Il faut dire que tous les deux avaient très envie de tourner ensemble. C’est ce qui m’a le plus enthousiasmé. L’année dernière avec le covid, Ils avaient des dates de théâtre qui ne collaient pas. Moi, après deux lectures à la maison, j’ai dit « Mais il faut tourner ! Si vous avez une semaine, on la prend, vous avez dix jours ? On les prend et on commence ». Et en fait, tous leurs engagements sont tombés et donc on a fait ça comme ça.

Justement quelles ont été les conditions de tournage ? vous cadrez vous-même, mais étiez-vous en équipe réduite sur un film comme celui-ci en quasi-huis-clos ?
Oui, je cadre tout et c’est fondamental ! Sinon, ce sont deux personnes qui discutent, donc ce n’est pas non plus la cavalerie, mais on avait notamment une équipe sérieuse pour la lumière.

Et la forme du film, fiction ou documentaire, elle s’impose en fonction du sujet ?
Les documentaires, vous savez, on est devant rien, il faut que quelque chose apparaisse, donc c’est un défi énorme. Là, c’est autre chose mais j’étais très enthousiaste à faire ça.

Pouvez-vous nous parler du parti pris d’utiliser des dessins pour illustrer les rêves de Michèle Manceaux ?
Oui, ses fantasmes… Une des raisons de départ et de mon envie de raconter cette histoire, c’était vraiment de dire qu’il s’agissait d’une histoire sexuelle, charnelle, parce que c’est une des choses qu’on a dénigrées.
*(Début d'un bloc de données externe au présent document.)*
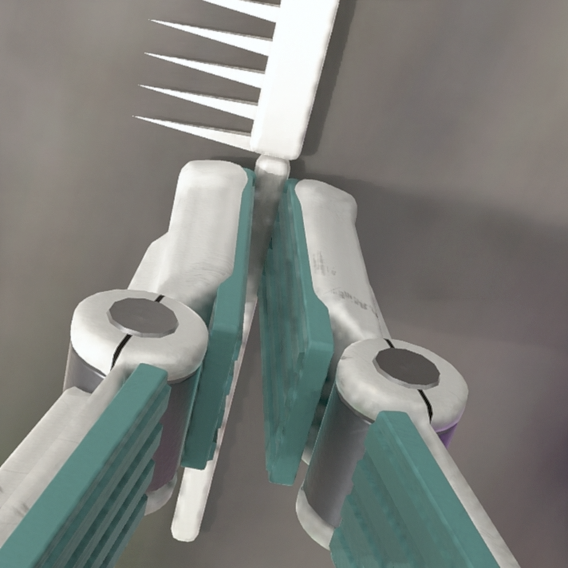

Je ne vais pas faire du name dropping mais il y a des biographes de Duras et d’autres qui ont dit qu’il ne se passait rien entre eux, etc. Moi, j’ai cru le texte, je l’ai cru ! J’ai même eu des contacts avec une des amies de Yann Andréa après la mort de Duras qui m’a confirmé tout ça. Peu importe, mais je voulais que ce soit vu et je ne savais pas comment faire. Et finalement, le dessin, c’est ce qui me paraissait le plus important. Ça permettait de montrer les corps, l’étreinte, de la montrer avec du mouvement et avec du sexe. Je trouvais que c’était très important parce qu’il n’y a aucune raison de considérer que seule la pornographie est capable de raconter le sexe. Judith Fraggi qui est la peintre, je lui ai confié deux fois la réalisation d’affiches de mes films et j’aime beaucoup ce qu’elle fait. Ça a été un très gros travail pour arriver à la ressemblance et à ces scènes où on a vraiment l’impression qu’il y a du mouvement. C’est ça qui était important pour nous.
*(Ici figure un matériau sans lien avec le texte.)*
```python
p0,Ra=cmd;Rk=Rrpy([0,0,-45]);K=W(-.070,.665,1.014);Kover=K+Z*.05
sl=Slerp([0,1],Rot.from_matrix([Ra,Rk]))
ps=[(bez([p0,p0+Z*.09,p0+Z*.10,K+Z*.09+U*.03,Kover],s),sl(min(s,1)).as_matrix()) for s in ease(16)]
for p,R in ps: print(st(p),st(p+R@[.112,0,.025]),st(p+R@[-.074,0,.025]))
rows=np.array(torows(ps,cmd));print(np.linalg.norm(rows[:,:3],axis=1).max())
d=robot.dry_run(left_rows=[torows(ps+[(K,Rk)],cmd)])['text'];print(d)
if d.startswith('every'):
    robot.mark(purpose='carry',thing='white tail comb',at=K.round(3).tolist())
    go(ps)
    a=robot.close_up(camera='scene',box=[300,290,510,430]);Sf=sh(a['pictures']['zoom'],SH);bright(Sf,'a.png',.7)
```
Le film n’est pas destiné qu’aux seuls adorateurs de Marguerite Duras, bien au contraire.
En revanche, le fantôme de sa très forte personnalité est présent tout au long du récit…

Je l’ai pensé comme ça. Mon modèle pour ce film, c’était Stephen Frears avec THE QUEEN, où il ne fait pas jouer Lady Di. Je trouvais génial la façon dont il représentait Lady Di dans le film. Et donc je me suis dit «Jeanne Moreau est morte, elle était géniale dans le rôle de Duras (ndlr : dans CET AMOUR-LÀ de Josée Dayan en 2002), mais je ne vais pas demander à une actrice de jouer Duras». Et puis, ça n’avait pas de sens pour moi. Je préférais privilégier ce côté fantomatique, on comprend qu’elle en bas dans la maison, lors de ces entretiens entre Yann et Michèle. Et puis, elle est aussi présente à travers les images d’autres films, de temps en temps.

Propos recueillis par Jean-Luc Brunet.

Remerciements à Audrey Grimaud et au Festival du film de société pour l’organisation de cet entretien.